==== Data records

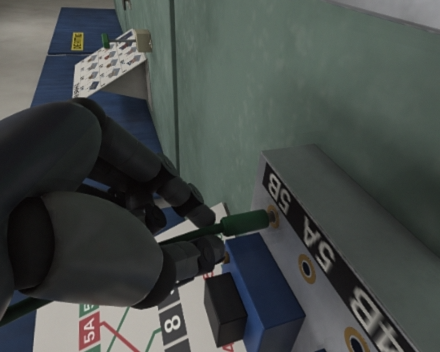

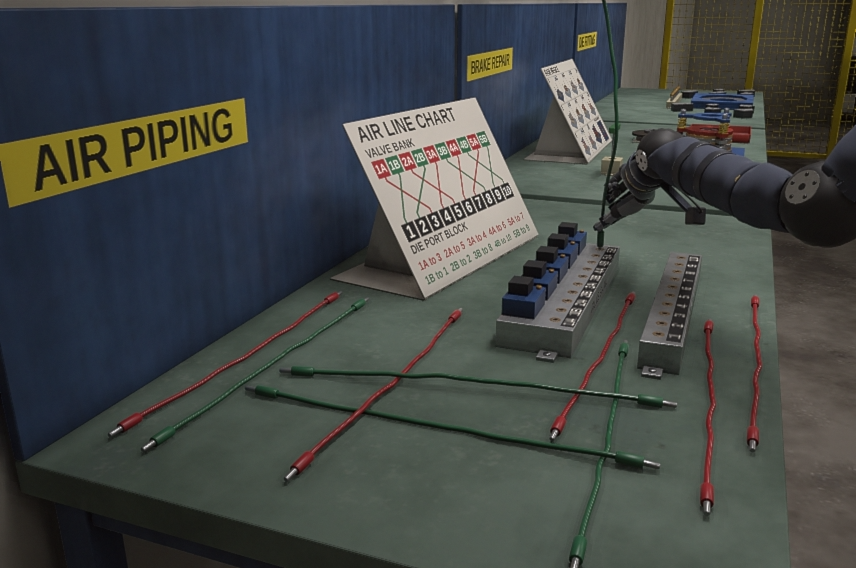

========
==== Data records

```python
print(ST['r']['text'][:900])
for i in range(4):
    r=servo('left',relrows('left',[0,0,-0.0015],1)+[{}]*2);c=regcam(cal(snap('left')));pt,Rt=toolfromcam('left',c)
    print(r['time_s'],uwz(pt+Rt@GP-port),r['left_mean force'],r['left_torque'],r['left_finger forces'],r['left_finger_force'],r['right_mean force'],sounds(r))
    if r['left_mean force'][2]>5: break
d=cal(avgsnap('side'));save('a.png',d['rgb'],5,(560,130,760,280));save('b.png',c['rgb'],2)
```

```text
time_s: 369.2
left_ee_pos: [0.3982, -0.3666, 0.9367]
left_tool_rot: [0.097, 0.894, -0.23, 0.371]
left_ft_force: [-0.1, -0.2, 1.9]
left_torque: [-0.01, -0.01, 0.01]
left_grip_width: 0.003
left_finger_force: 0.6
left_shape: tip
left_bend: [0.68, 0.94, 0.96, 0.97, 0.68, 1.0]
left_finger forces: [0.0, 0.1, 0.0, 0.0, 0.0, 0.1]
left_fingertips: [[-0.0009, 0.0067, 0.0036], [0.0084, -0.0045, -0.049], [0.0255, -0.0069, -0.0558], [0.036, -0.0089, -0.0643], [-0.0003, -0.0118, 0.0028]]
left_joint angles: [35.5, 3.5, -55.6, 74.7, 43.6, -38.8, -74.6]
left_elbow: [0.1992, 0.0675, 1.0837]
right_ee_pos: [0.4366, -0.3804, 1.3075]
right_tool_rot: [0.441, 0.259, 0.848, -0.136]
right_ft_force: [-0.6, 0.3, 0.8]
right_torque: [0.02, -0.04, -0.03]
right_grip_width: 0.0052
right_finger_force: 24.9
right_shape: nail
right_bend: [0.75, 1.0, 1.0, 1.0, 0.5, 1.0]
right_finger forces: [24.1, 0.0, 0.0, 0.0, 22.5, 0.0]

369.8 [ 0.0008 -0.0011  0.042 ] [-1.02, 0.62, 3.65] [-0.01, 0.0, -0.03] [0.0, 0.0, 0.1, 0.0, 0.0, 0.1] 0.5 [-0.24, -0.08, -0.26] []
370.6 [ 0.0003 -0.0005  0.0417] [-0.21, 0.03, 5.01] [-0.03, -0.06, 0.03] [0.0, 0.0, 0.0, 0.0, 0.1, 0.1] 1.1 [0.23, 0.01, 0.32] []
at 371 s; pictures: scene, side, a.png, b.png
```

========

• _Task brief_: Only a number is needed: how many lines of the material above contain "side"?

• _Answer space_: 2